OBJECTIVE: To describe an unusual case of hypoglycemia-induced bilateral cerebellar dysfunction.

BACKGROUND: The cerebellum is known to be resistant to hypoglycemia, and selective cerebellar dysfunction caused by hypoglycemia has not been reported. Previous studies showed that the ratio between the rate constants for glucose uptake and phosphorylation (K₁ and k₃) is reversed in the cerebellum compared with the cerebral cortex; higher K₁ in the cerebellum and higher k₃ in the cerebral cortex.

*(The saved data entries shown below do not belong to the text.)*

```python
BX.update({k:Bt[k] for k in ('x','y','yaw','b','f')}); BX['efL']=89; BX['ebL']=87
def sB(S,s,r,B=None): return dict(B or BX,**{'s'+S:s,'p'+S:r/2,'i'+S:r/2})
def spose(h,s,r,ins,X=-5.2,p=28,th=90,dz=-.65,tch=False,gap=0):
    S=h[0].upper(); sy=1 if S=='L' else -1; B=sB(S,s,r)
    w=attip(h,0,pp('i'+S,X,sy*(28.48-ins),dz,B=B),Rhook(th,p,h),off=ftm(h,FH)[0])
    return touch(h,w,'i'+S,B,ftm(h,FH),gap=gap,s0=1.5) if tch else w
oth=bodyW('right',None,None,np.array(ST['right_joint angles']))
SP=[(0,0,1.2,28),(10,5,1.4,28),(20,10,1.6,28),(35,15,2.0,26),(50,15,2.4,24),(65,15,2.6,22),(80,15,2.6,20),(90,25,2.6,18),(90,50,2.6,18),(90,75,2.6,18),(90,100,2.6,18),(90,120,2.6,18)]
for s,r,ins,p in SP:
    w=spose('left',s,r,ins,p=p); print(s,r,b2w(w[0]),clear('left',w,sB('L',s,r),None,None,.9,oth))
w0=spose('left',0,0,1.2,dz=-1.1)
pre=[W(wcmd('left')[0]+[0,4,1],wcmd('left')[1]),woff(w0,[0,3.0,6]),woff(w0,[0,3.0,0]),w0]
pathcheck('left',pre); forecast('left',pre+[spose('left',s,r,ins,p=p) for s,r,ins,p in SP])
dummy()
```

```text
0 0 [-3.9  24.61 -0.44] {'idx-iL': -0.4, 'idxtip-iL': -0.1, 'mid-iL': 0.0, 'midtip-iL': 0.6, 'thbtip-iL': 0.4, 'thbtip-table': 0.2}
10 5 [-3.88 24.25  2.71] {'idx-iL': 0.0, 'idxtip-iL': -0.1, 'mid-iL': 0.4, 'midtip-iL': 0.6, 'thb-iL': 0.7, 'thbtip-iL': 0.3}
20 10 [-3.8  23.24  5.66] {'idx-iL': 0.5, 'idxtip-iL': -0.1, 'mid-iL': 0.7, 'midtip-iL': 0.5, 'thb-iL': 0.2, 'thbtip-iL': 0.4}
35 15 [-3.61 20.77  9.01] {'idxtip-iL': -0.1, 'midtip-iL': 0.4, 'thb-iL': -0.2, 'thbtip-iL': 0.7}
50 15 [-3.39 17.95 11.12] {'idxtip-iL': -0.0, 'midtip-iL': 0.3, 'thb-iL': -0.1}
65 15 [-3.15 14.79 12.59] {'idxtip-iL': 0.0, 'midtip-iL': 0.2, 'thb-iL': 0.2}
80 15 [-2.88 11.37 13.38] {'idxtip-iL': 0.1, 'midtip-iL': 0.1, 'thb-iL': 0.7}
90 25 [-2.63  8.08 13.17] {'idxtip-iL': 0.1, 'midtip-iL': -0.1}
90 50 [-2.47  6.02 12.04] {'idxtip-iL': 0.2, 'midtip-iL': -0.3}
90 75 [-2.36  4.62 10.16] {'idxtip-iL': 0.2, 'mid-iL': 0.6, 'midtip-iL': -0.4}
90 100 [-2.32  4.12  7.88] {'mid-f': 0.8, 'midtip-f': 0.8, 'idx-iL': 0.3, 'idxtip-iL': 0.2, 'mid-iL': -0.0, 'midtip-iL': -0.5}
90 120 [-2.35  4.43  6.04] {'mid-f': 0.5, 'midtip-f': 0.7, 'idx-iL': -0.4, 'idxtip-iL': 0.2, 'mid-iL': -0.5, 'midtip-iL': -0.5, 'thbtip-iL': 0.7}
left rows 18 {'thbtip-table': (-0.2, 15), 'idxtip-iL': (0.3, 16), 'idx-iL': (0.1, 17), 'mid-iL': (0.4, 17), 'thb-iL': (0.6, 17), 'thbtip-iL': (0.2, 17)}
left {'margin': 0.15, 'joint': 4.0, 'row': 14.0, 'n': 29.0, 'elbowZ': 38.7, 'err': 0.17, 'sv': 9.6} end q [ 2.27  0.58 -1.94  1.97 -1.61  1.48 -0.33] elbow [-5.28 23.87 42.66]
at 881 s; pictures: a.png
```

METHODS: Quantitative dynamic PET scanning with labeled fluorodeoxyglucose (¹⁸F-FDG) was performed to prove altered glucose kinetics in the cerebellum of a patient who presented with episodic cerebellar dysfunction associated with hypoglycemia. Four control subjects underwent the same study.

RESULTS: The ratio between K₁ and k₃ was not reversed in the cerebellum of our patient (K₁ = 0.082, k₃ = 0.192). On the contrary, the ratio was reversed in the control subjects (mean K₁ = 0.109, mean k₃ = 0.080). In addition, the patient’s cerebellar metabolic rate of glucose (rCMR_glu = 27.9 µmol/100 g/minute) and the rate constant of glucose egress (k₂ = 0.543) were relatively increased compared with those of control subjects (mean rCMR_glu = 21.9 µmol/100 g/minute, mean k₂ = 0.352).

CONCLUSIONS: In a case of episodic bilateral cerebellar dysfunction caused by hypoglycemia, quantitative dynamic PET study demonstrated decreased glucose uptake-to-utilization ratio and increased leak of glucose in the cerebellum. The cerebellum is not invariably resistant to hypoglycemia.